Gaussian Mixture model for analyzing nulling pulsars. Uses emcee to do Markov Chain Monte Carlo fit to pulse intensities, where intensities measuring in an OFF-pulse phase bin are used to constrain the NULL. There can be an arbitrary number of components, and they can have arbitrary distributions that need not be the same, although Gaussians are the default.
Assume there are arrays on
and off
containing the pulse intensities in ON-pulse and OFF-pulse phase bins. Then:
NP=nulling_mcmc.NullingPulsar(on, off, 2)

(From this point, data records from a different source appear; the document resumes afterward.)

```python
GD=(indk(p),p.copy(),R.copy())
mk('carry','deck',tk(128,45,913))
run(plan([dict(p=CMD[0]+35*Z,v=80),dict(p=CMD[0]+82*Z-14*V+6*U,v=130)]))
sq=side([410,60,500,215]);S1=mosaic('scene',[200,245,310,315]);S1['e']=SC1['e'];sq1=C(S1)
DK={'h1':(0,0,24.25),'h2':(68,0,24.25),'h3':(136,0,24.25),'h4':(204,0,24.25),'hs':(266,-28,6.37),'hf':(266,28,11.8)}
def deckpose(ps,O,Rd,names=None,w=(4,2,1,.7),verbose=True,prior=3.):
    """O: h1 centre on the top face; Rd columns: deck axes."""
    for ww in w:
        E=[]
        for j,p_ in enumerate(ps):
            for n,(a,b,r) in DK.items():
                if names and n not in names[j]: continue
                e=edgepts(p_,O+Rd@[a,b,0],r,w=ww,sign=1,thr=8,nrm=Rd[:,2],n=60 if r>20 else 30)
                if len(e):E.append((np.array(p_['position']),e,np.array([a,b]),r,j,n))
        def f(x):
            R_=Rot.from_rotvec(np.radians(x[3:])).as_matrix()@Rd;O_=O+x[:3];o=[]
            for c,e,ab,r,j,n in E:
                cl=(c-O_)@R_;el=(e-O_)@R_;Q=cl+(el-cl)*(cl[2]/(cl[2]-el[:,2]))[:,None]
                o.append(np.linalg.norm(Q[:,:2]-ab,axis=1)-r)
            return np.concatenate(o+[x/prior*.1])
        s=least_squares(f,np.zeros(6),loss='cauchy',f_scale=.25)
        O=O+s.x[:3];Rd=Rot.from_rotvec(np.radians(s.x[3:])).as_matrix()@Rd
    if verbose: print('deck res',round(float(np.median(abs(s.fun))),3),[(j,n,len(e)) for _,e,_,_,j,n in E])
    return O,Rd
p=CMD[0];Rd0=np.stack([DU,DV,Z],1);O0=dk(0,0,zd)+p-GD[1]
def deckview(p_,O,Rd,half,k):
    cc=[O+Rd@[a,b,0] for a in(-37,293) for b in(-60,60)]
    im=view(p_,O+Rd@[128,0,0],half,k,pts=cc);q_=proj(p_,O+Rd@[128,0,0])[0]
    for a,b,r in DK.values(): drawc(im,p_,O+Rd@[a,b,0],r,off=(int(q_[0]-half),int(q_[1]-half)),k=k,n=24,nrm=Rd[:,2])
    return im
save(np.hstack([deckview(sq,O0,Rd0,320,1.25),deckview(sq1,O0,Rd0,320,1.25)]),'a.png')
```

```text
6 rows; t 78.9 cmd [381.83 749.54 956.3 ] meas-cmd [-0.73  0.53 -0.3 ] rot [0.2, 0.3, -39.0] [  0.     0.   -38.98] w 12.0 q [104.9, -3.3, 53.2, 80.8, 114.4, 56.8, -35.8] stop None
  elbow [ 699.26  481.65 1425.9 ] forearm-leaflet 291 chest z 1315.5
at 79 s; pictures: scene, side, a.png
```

means_fit, means_err, stds_fit, stds_err, weights_fit, weights_err, samples, lnprobs=NP.fit_mcmc(nwalkers=nwalkers,
niter=niter,
ninit=50,
nthreads=nthreads,
printinterval=50)
will compute the model for niter
iterations (500 works well) and using nwalkers
walkers (40 works well). The results can be exampled using a corner plot:
import corner
corner.corner(samples)
The model parameters can be used to calculate the probabilities that individual pulses are due to the NULL component:
null_prob=NP.null_probabilities(means_fit, stds_fit, weights_fit, NP.on)
The Akaike and Bayesian information criteria (AIC and BIC) can also be calculated to compare the results with varying numbers of components. For instance 1 component would be for a pulsar that does not null, while multi-mode pulsars could have 3 or more components.
AIC=NP.AIC(means_fit,stds_fit,weights_fit)
BIC=NP.BIC(means_fit,stds_fit,weights_fit)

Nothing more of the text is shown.